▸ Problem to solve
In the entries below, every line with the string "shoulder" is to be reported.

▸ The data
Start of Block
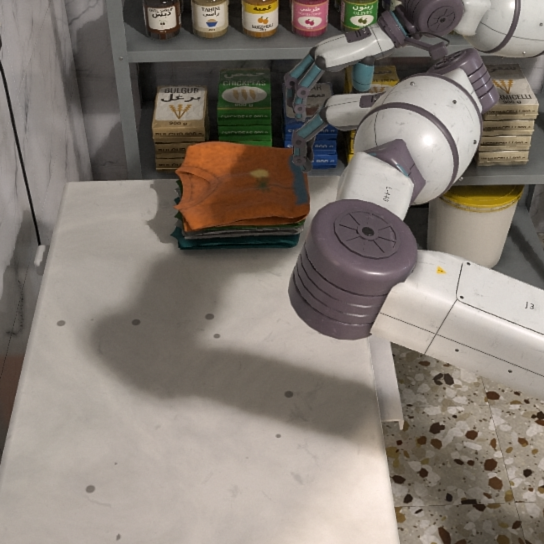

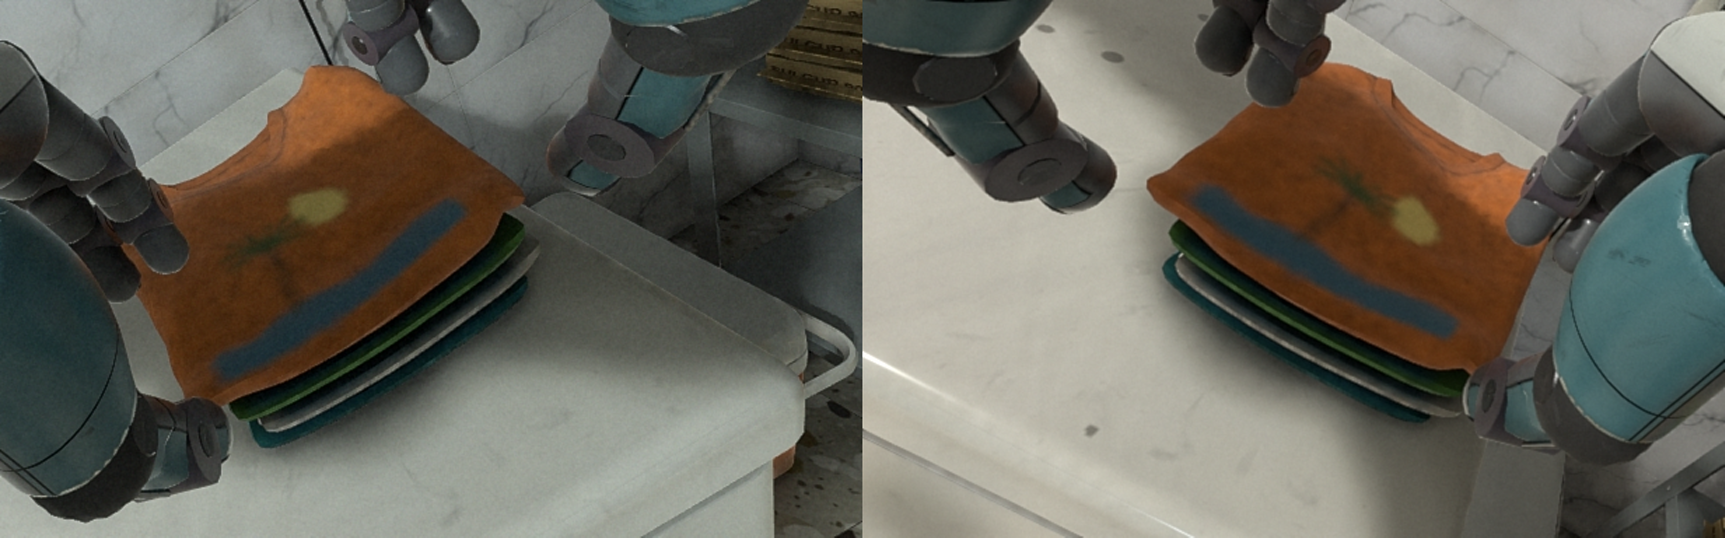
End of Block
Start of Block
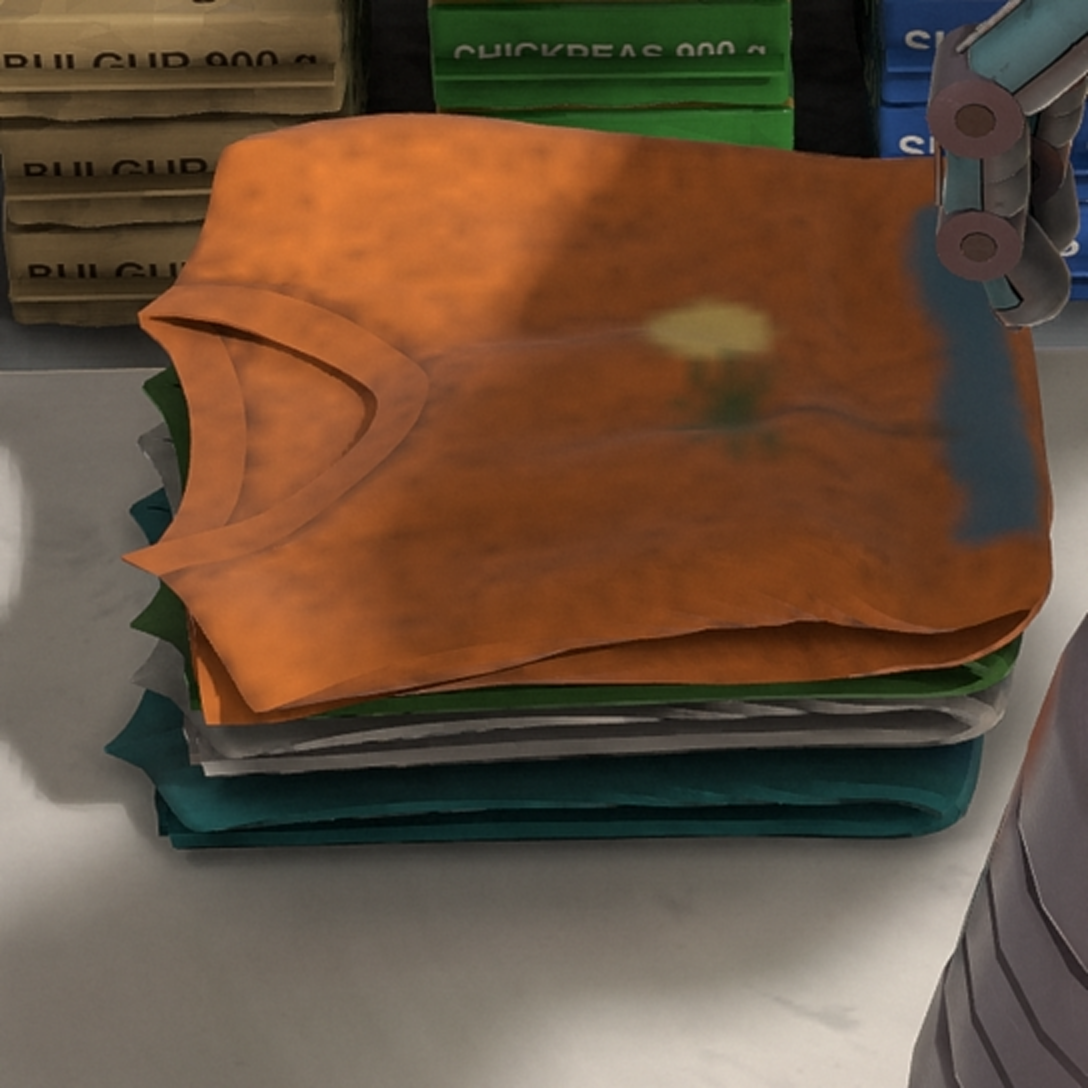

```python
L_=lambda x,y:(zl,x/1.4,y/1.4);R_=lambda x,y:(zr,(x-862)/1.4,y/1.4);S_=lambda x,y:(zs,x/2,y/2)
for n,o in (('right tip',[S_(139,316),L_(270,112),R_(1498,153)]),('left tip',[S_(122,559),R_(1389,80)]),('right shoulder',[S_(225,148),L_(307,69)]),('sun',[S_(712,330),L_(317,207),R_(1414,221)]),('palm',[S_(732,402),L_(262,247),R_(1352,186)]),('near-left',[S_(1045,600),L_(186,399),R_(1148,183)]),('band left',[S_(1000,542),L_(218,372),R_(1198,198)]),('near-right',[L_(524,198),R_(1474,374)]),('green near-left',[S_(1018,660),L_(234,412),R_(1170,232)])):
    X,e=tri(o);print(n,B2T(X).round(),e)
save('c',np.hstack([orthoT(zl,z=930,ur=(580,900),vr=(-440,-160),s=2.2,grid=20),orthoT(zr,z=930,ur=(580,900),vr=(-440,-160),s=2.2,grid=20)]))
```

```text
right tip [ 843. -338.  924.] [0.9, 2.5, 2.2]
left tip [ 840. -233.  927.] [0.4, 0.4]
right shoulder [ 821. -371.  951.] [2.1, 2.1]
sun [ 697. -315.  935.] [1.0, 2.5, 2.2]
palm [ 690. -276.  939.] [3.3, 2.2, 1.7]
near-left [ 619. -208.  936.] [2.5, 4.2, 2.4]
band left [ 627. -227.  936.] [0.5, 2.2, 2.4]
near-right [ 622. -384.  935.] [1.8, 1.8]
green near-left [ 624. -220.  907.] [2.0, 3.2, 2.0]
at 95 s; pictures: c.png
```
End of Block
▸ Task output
for n,o in (('right tip',[S_(139,316),L_(270,112),R_(1498,153)]),('left tip',[S_(122,559),R_(1389,80)]),('right shoulder',[S_(225,148),L_(307,69)]),('sun',[S_(712,330),L_(317,207),R_(1414,221)]),('palm',[S_(732,402),L_(262,247),R_(1352,186)]),('near-left',[S_(1045,600),L_(186,399),R_(1148,183)]),('band left',[S_(1000,542),L_(218,372),R_(1198,198)]),('near-right',[L_(524,198),R_(1474,374)]),('green near-left',[S_(1018,660),L_(234,412),R_(1170,232)])):
right shoulder [ 821. -371.  951.] [2.1, 2.1]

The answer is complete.